Researchers said knowing the precise location of Philae is not just good for comet science, it’s also an emotional relief.

Rosetta project scientist Matt Taylor said that locating Philae provides missing information “needed to put Philae’s three days of science into proper context”. “And now we can redo some of the analysis from the lander and improve on it”. Launched on the top of an Ariane 5 rocket on March 2, 2004, Rosetta cruised for an incredible 10 years and arrived in the orbit around the Comet 67P.

Philae landed on the comet in November 2014 in what was considered a remarkable feat of precision space travel but the metre-sized, 100 kg (220 lb) probe bounced several times before getting stuck against a cliff wall. She was the first person to see the images when they came in from the orbiting Rosetta probe. The lander flew for two hours before eventually settling in what was, until now, an unknown location.

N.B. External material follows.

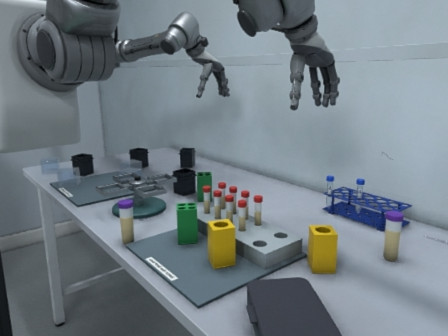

The Rosetta probe is set to end its mission by crashing into the comet later this month, and the team will turn back its focus back to Earth to analyze that huge amount of data the probe has gathered during its historic mission.

“Now that the lander search is finished we feel ready for Rosetta’s landing, and look forward to capturing even closer images of Rosetta’s touchdown site”, added Holger Sierks, principal investigator of the OSIRIS camera. “And that’s what we finally have”.

Finally, Rosetta’s discovery offers a tantalizing glimpse of what’s to come from NASA’s OSIRIS-REx asteroid sample return mission. It was supposed to launch in 2003, but a failure of the Ariane 5 rocket delayed the mission until 2004 and caused a change in the comet that was to be studied.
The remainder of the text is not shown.